The dependent variables are $u$ and $z$ for which they are dependent on the parameter $x$. The equation of motion (EOM) can be calculated by,

$$\frac{\partial L}{\partial z'} = \frac{-u'}{z^d \sqrt{-f u'^2 - 2 u' z' +1}}\\ \frac{\partial L}{\partial z} = \frac{-u'^2 \partial_z f}{2 z^d \sqrt{-f u'^2 - 2 u' z' +1}}\\ \frac{\partial L}{\partial u'} = \frac{-f u' -z'}{z^d \sqrt{-f u'^2 - 2 u' z' +1}}\\ \frac{\partial L}{\partial u} = \frac{-u'^2 \partial_u f}{2 z^d \sqrt{-f u'^2 - 2 u' z' +1}}$$

where (I have written $f$ only to declutter)

$$f(z,u) = 1 - m(u) z^{d+1}, \qquad \frac{d}{dx} f = \left( \partial_z f \right) z' + \left( \partial_u f \right) u'$$

EOM for $z$: $\frac{d}{dx}\frac{\partial L}{\partial z'} - \frac{\partial L}{\partial z} = 0$

EOM for $u$: $\frac{d}{dx}\frac{\partial L}{\partial u'} - \frac{\partial L}{\partial u} = 0$

The boundary conditions (BC) are,

$z(x_0) = \epsilon, z'(x_s) = 0, u(x_0) = t, u'(x_s) = 0$

where the domain is $[x_0, x_s]$, $\epsilon$ is some arbitrary small number, and $t$ represents time for which I can choose some value.

I have not shown all the details, just the general picture of what I'm using.

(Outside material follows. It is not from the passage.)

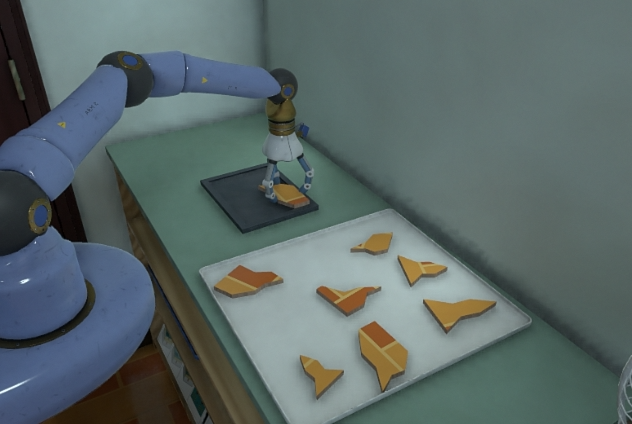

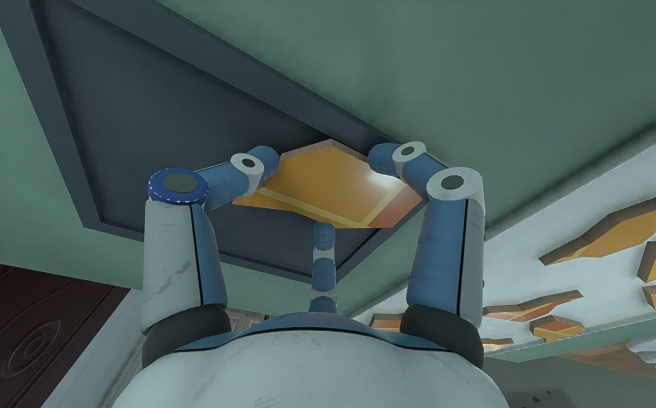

The details are in the code below.

d = 4;
x0 = 10^-5;
xs = 1;
c = 10^-2;
m0 = 1;
m[x_] := ((d + 1)/(c u[x] + (d + 1) m0^(-1/(d + 1))))^(d + 1);
f[x_] := 1 - m[x] z[x]^(d + 1);
fu[x_] := c z[x]^(d + 1) m[x]^((d + 2)/(d + 1));(*partial u*)
fz[x_] := -(d + 1) m[x] z[x]^d;(*partial z*)
fp[x_] := fz[x] z'[x] + fu[x] u'[x];(*x derivative of f*)
EOMz = -2 z[x]^d u''[x] - 2 z[x]^d u'[x]^2 z''[x] + (2 d f[x]^2 z[x]^(d - 1) - f[x] fz[x] z[x]^d) u'[x]^4 + (6 d f[x] z[x]^(d - 1) - 2 fz[x] z[x]^d) u'[x]^3 z'[x] + 4 d z[x]^(d - 1) u'[x]^2 z'[x]^2 - fp[x] z[x]^d u'[x]^3 + (fz[x] z[x]^d - 4 d f[x] z[x]^(d - 1)) u'[x]^2 - 6 d z[x]^(d - 1) u'[x] z'[x] + 2 d z[x]^(d - 1);
EOMu = -2 f[x] z[x]^d u''[x] + (2 z[x]^d u'[x] z'[x] - 2 z[x]^d) z''[x] - 2 d f[x]^2 z[x]^(d - 1) u'[x]^3 z'[x] - 4 d z[x]^(d - 1) u'[x] z'[x]^3 - 6 d f[x] z[x]^(d - 1) u'[x]^2 z'[x]^2 + fp[x] z[x]^d u'[x]^2 z'[x] + 2 d f[x] z[x]^(d - 1) u'[x] z'[x] + 2 d z[x]^(d - 1) z'[x]^2 - fp[x] z[x]^d u'[x];

s = NDSolveValue[Rationalize[{EOMz == 0, EOMu == 0, z[x0] == 10^-5, z'[xs] == 10^-16, u[x0] == 1, u'[xs] == 10^-16}, 0], {z, u}, {x, x0, xs}, Method -> {"Shooting", "StartingInitialConditions" -> {z[x0] == 10^-5, z'[x0] == 10^6, u[x0] == 1, u'[x0] == 10^-3}}, WorkingPrecision -> 20]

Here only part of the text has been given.